“Hot off the phone lines,” it started. “They are currently 132 miles north of Jacksonville now – as of 4:30 p.m.”
Sent out to a network of her friends, supporters and colleagues, Cathy Haynes’ email not only captured the growing anticipation being felt by the crowd at the Armed Forces Reserve Center, but it also helped build it up.
“There was a cell phone that was on the bus,” Haynes said. “A Marine command was following their progress. The person with the cell phone was instructed to notify the command when they crossed the state line from Georgia, and when they crossed the I-4/Daytona intersection, and so on. It was reality — they were on their way home.”
What everyone was waiting for was two buses transporting 50 Marine reservists who had flown in on Thursday to Marine Corps Base Camp Lejeune from Afghanistan. They had served for 10 months and now were on their way to Central Florida. They arrived at the Armed Forces Reserve Center near Orlando International Airport late last night, setting up a scene that Haynes described as being absolutely electric.
“I didn’t know any of these warriors on the bus, but vicariously I felt they were all my family because of all the family waiting there for their warriors,” she said. “Also, I know there were some of these young Marines whose families could not be there, so I wanted to find them and be their family, and tuck them under my wing and thank them for serving us. It’s awful to be left out and feel lonesome in a crowd.
“But as soon as the flashing lights from the Orange County Sheriff’s Office cars turned the corner, it was pandemonium, it was electric,” she added. “So many of these folks had waited for their sons and husbands and brothers to come home. It was wonderful. It sent shivers down your spine.”
Haynes, who lives in Orlando, helped put together the homecoming and has been involved for several years in numerous veteran and military organizations, as well as being a member of the Blue Star Mothers.
“My only child, my son, is in the Navy and I’ve always felt a patriotic edge and a patriotic facet with my life,” Haynes said. “With my family history, probably every generation going back to the American Revolution has served our country in some way, mostly in the military, so I have that patriotic blood. Instead of bleeding red blood, it would be red, white and blue.”
One of her top goals recently has been to find a way to notify families when members of the Armed Services are headed back to this city.

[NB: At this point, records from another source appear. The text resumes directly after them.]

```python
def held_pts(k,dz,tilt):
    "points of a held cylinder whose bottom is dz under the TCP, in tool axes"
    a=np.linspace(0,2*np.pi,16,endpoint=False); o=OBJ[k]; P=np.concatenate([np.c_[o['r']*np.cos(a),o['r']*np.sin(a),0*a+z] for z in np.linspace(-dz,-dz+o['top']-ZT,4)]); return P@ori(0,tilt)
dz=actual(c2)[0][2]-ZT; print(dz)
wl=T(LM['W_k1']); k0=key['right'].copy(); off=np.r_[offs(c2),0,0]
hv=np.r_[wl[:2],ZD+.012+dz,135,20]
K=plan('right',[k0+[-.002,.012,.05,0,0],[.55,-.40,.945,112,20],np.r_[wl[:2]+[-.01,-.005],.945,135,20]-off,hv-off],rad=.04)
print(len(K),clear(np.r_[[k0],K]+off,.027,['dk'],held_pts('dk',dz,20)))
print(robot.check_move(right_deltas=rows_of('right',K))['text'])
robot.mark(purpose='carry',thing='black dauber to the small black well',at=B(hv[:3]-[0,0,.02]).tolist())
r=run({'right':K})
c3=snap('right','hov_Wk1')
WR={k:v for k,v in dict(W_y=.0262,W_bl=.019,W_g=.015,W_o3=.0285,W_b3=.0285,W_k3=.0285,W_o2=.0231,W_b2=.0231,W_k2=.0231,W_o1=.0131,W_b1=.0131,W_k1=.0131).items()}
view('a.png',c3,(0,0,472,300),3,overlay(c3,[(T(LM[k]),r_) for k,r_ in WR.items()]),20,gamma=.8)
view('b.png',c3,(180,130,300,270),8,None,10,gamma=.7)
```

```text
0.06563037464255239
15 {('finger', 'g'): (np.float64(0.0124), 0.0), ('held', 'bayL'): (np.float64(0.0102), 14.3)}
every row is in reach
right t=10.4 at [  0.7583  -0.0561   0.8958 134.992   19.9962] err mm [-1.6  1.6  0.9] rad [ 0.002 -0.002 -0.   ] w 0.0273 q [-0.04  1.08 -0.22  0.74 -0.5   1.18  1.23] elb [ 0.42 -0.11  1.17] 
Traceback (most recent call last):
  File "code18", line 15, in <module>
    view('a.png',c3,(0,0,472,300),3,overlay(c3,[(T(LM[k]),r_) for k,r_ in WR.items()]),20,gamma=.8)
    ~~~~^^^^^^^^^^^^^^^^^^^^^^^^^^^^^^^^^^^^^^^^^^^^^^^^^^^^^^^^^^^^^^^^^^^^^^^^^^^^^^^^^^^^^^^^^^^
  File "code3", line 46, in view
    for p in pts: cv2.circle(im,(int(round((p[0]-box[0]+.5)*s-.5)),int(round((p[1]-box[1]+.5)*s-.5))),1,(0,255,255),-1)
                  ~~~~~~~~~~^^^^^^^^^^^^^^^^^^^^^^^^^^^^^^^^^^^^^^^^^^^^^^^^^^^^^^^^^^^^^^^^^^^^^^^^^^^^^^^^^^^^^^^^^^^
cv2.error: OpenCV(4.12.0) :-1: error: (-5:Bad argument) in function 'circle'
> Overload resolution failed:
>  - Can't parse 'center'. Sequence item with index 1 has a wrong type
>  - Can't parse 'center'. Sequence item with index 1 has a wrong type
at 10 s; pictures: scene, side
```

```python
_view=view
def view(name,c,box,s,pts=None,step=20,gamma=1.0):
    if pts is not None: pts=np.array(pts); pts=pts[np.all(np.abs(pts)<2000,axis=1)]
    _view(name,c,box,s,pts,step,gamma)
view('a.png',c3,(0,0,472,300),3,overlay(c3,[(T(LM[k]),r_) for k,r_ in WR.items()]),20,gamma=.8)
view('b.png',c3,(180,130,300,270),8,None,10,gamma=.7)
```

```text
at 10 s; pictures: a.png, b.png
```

“I was out at the Reserve Center a week and a half ago, and I have some Army Reserve contacts out there and some Navy Reserve contacts, but I did not have any for the Marines, so I went up to them and introduced myself to make sure they get included in my notifications to the community,” Haynes said. “And they mentioned they had a group coming back at the end of the month, and I said I’d love to find out when that would be, because if you’d like a domino effect back home, I have a network of people to contact.”
And contact them she did, sending out email blasts about the upcoming return. When the date got finalized, her email included this piece of advice: “Bring plenty of hugs, tissues, flags/signs/cookies/etc.”
“There are so many people that want to get involved, but the gaps in the network makes it difficult,” she said.
That’s why she made this return a great test case for getting out the word, even on very short notice, about the soldiers coming home.
When she learned about it, “I send notices to their family and friends to get out the word. I know there are a lot of people who would love to get involved in something like this. It was incredibly short notice for a lot of people to be able to participate, but the goal is to be able to get a little more head notice and let folks know, so they’ve got a choice to participate or not participate.”
The huge turnout and heartfelt welcome that the soldiers got was probably a solid boost to their morale, knowing the people back home love and support them so much, Haynes said.
“I can only hope that theirs was a sigh of relief, that in reality that they were home,” she said. “I don’t think that they had expected anything like the turnout that there was in the community with such short notice. They were choked up. Some of them just clung to people and hugged them. They were grinning from ear to ear to be told by people they don’t even know, ‘Thank you for serving, thank you for being a Marine.”